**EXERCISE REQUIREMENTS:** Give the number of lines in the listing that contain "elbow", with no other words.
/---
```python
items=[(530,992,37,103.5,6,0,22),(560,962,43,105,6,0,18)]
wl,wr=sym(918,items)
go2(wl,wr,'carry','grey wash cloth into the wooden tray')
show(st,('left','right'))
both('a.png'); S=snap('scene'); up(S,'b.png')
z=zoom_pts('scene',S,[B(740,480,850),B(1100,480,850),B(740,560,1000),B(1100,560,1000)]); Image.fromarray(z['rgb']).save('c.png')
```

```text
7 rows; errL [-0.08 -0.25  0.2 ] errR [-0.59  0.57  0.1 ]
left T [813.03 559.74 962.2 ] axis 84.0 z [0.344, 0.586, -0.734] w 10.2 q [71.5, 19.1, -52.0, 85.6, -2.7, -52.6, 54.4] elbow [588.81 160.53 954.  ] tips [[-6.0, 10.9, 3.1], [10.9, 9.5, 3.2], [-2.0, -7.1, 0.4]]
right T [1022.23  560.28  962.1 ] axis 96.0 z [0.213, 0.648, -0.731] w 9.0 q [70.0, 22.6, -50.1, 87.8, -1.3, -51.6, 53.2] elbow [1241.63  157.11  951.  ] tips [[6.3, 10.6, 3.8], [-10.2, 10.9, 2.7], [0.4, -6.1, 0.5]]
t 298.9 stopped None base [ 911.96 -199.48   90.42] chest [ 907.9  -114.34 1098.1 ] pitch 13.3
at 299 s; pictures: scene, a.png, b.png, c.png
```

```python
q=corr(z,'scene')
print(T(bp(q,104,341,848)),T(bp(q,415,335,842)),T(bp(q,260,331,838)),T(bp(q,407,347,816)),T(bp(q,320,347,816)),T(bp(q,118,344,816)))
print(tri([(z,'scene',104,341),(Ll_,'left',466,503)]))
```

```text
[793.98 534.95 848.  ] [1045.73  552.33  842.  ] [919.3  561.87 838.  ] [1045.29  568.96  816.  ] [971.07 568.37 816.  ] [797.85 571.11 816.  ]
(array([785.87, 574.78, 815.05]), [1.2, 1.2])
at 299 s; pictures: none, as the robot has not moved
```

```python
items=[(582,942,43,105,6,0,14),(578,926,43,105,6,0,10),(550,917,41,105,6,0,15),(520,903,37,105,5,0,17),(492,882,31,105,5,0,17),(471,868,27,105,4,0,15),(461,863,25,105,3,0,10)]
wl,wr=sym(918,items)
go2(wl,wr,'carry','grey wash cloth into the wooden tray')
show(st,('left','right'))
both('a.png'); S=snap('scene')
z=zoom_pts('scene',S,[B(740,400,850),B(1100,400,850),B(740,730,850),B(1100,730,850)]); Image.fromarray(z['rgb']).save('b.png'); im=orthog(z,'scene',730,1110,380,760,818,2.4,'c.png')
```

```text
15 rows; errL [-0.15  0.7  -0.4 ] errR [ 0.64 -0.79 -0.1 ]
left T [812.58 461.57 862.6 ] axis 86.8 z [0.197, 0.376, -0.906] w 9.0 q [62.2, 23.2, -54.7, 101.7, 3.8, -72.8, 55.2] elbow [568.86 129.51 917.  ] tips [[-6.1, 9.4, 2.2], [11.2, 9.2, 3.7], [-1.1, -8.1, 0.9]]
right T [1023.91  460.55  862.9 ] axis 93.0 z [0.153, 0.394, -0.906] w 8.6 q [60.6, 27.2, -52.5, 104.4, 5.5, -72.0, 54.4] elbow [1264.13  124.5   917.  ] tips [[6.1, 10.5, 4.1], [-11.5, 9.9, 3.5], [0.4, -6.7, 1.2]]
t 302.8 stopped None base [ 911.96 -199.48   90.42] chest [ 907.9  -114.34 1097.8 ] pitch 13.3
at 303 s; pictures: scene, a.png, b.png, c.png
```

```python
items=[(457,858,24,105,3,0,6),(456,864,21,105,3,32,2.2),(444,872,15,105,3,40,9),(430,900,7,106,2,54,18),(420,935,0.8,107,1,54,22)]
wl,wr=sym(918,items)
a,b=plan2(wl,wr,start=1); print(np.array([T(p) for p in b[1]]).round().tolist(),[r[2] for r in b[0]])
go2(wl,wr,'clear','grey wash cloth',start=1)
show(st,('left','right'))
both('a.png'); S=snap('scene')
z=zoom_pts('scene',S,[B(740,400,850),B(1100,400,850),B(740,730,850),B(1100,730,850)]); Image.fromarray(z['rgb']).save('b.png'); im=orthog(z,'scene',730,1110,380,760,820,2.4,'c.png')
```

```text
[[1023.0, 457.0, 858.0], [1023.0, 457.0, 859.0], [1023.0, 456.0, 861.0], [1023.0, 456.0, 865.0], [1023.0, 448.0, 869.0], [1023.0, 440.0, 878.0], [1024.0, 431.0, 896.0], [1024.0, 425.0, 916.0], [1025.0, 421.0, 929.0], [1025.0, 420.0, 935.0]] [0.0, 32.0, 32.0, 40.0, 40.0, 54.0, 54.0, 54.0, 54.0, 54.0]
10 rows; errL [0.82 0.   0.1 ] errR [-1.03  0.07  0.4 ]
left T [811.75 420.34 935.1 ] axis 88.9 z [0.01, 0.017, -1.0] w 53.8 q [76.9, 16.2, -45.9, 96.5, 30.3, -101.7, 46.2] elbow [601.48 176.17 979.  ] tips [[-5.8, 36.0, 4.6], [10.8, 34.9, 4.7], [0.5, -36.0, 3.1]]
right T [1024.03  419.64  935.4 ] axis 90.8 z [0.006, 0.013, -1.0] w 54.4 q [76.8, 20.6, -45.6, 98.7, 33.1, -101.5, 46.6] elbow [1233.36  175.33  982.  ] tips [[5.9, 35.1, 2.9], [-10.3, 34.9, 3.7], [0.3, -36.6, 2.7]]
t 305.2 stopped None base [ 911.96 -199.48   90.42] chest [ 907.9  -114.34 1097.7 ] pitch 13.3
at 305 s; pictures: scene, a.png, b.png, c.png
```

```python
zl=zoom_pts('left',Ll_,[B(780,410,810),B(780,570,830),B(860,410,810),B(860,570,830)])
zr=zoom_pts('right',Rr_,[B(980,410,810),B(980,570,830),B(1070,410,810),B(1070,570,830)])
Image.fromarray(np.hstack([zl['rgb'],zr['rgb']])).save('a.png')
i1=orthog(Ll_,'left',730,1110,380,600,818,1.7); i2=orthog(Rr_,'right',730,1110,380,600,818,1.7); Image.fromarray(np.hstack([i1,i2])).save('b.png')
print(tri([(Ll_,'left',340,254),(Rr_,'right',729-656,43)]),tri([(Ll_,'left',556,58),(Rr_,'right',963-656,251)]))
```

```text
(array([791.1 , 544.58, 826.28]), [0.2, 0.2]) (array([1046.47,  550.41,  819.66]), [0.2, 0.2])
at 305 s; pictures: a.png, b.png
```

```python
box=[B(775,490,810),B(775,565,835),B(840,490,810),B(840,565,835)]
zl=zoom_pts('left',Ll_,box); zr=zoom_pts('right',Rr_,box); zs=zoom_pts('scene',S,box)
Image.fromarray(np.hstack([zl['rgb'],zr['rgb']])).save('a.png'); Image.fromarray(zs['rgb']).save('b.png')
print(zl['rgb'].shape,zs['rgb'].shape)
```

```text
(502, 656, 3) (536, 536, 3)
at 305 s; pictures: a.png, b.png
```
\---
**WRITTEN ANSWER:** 6